- Born: 1832 Kinsale, County Cork
- Died: 23 November 1872 (aged 39–40) Longford, Ireland
- Buried: St John's Churchyard, Longford
- Allegiance: United Kingdom
- Branch: British Army
- Rank: Sergeant
- Unit: 8th King's Royal Irish Hussars
- Conflicts: Indian Mutiny
- Awards: Victoria Cross

= Joseph Ward (VC) =

Irish recipient of the Victoria Cross (1832–1872)
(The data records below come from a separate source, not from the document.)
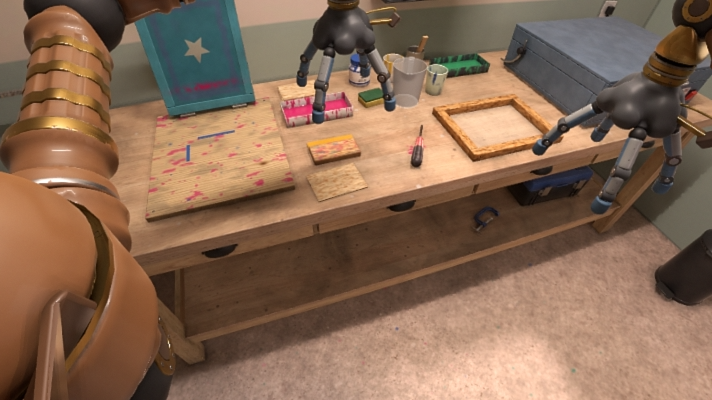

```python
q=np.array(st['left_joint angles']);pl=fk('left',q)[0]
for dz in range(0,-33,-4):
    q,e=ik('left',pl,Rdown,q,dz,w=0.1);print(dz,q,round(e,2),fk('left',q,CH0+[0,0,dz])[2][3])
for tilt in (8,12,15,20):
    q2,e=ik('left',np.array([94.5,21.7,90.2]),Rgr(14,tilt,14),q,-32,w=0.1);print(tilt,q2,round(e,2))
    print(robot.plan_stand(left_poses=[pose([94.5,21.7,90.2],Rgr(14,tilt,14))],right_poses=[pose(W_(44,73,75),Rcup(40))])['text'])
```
Joseph Ward VC (Seosamh Mac an Bháird; 1832 - 23 November 1872) was born in Kinsale, County Cork, and was an Irish recipient of the Victoria Cross, the highest and most prestigious award for gallantry in the face of the enemy that can be awarded to British and Commonwealth forces.

==Details==
Ward was about 26 years old, and a sergeant in the 8th King's Royal Irish Hussars, British Army during the Indian Mutiny when the following deed took place for which he was awarded the VC. On 17 June 1858 at Gwalior, India, Sergeant Ward – together with Captain Clement Walker Heneage, Farrier George Hollis and Private John Pearson – was in a charge made by a squadron of the 8th Hussars when, supported by a division of the Bombay Horse Artillery and the 95th Regiment, they routed the enemy and captured two of the enemy's guns. Their citation read:

8th Hussars

Selected for the Victoria Cross by their companions in the gallant charge made by a squadron of the Regiment at Gwalior, on the 17th of June, 1858, when, supported by a division of the Bombay Horse Artillery, and Her Majesty's 95th Regiment, they routed the enemy, who were advancing against Brigadier Smith's position, charged through the rebel camp into two batteries, capturing and bringing into their camp two of the enemy's guns, under a heavy and converging fire from the
Fort and Towa.

(Field Force Orders by Major-General Sir Hugh Henry Rose, G.C.B., Commanding Central India Field Force, dated Camp, Gwalior, 28th June, 1858.)

==Further information==
He died at Longford on 23 November 1872.